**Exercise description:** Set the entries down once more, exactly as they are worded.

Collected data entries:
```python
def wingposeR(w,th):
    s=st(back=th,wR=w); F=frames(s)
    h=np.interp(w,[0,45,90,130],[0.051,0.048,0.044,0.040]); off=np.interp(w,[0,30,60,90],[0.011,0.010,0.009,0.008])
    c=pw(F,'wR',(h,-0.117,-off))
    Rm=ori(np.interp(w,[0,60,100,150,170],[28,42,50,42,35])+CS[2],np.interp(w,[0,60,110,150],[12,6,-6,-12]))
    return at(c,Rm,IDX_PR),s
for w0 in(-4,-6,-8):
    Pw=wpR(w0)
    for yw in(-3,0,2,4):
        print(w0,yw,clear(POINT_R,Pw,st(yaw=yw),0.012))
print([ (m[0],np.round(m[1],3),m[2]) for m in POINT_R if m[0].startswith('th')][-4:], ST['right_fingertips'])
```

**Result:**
```python
def wingposeR(w,th):
    s=st(back=th,wR=w); F=frames(s)
    h=np.interp(w,[0,45,90,130],[0.051,0.048,0.044,0.040]); off=np.interp(w,[0,30,60,90],[0.011,0.010,0.009,0.008])
    c=pw(F,'wR',(h,-0.117,-off))
    Rm=ori(np.interp(w,[0,60,100,150,170],[28,42,50,42,35])+CS[2],np.interp(w,[0,60,110,150],[12,6,-6,-12]))
    return at(c,Rm,IDX_PR),s
for w0 in(-4,-6,-8):
    Pw=wpR(w0)
    for yw in(-3,0,2,4):
        print(w0,yw,clear(POINT_R,Pw,st(yaw=yw),0.012))
print([ (m[0],np.round(m[1],3),m[2]) for m in POINT_R if m[0].startswith('th')][-4:], ST['right_fingertips'])
```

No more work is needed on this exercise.